Internet speeds worldwide have gone up considerably in the last decade, but scientists are still trying to improve them every day. The world will soon enter a new era of internet speed.

Scientists from the Network Research Institute at the National Institute of Information and Communications Technology reported the world’s first demonstration of more than 1 petabit per second in a multi-core fiber (MCF) with a standard diameter of 0.125 mm. Using wavelength division multiplexing (WDM) technology, scientists developed a novel transmission system that supports a record optical bandwidth exceeding 20 THz.
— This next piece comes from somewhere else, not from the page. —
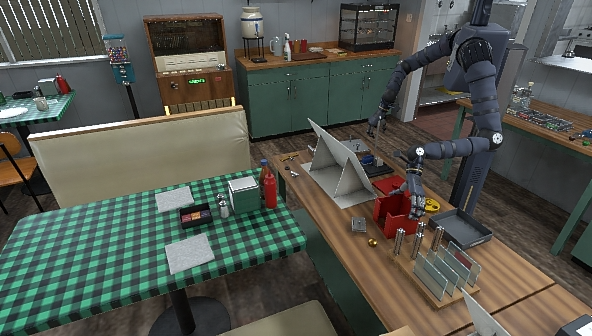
The system consists of commercially adopted optical fiber transmission windows known as C and L-bands and extends the transmission bandwidth to include the recently explored S-band.
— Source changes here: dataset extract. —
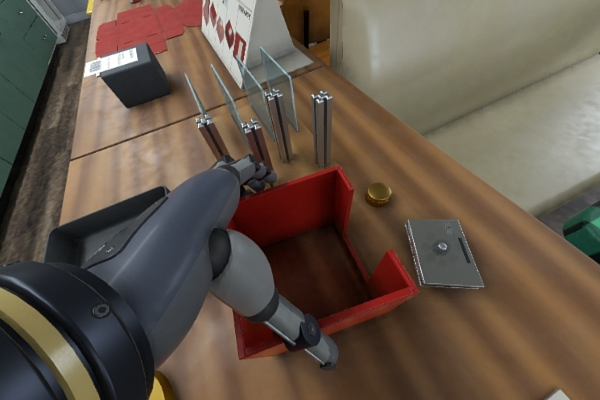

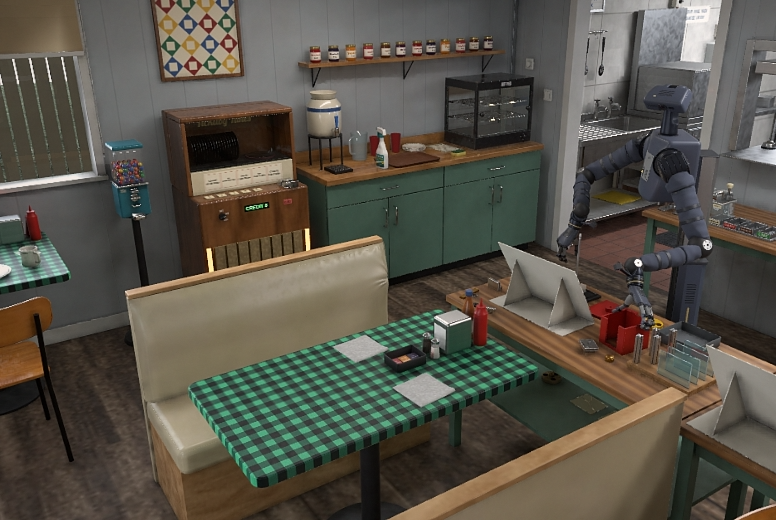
Advanced fibers having the same cladding width as normal single-mode optical fibers but with the ability to accommodate multiple propagation routes have been developed in recent years. These fibers have emerged as a viable choice for near-term commercial deployment of these disruptive communications technology because they can increase transmission capacity while being compatible with conventional production methods.
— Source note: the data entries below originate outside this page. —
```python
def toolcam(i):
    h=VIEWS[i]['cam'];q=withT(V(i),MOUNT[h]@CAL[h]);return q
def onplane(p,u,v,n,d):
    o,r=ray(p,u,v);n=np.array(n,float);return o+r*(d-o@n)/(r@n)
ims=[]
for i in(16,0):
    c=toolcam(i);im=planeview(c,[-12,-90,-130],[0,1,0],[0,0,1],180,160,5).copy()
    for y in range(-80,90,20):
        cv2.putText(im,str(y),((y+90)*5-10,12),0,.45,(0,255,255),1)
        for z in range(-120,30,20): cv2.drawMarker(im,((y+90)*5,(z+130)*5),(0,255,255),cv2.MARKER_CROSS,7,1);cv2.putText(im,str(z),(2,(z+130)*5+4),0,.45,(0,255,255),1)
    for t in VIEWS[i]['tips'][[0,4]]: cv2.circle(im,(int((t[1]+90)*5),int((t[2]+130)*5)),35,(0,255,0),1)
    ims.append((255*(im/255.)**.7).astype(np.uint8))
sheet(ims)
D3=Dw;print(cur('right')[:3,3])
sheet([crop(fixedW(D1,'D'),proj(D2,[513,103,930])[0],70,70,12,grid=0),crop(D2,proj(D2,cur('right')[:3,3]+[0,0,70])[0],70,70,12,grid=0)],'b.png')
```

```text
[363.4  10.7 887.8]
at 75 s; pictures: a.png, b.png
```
Scientists added two kinds of doped fiber amplifiers and Raman amplification with pumps in a novel multi-core pump combiner. This enabled transmission of 801 wavelength channels over the 20 THz optical bandwidth.

Each core of a 4-core MCF, which has the same cladding width as a normal optical fiber, was used to transmit a huge number of wavelength channels. These fibers are compatible with current cabling technologies. They do not require the complicated signal processing needed to unscramble signals in multi-mode fibers, allowing for the use of existing transceiver hardware.

MCFs with four cores are the most likely of the new advanced optical fibers to see early commercial deployment. This demonstration demonstrates their data-carrying capability and is an essential step toward implementing backbone communication systems that support the evolution of Beyond 5G information services.

The results of this experiment were accepted as a postdeadline paper presentation at the International Conference on Laser and Electro-Optics (CLEO) 2022 and presented on Thursday, May 19, 2022, at 7 PM local time.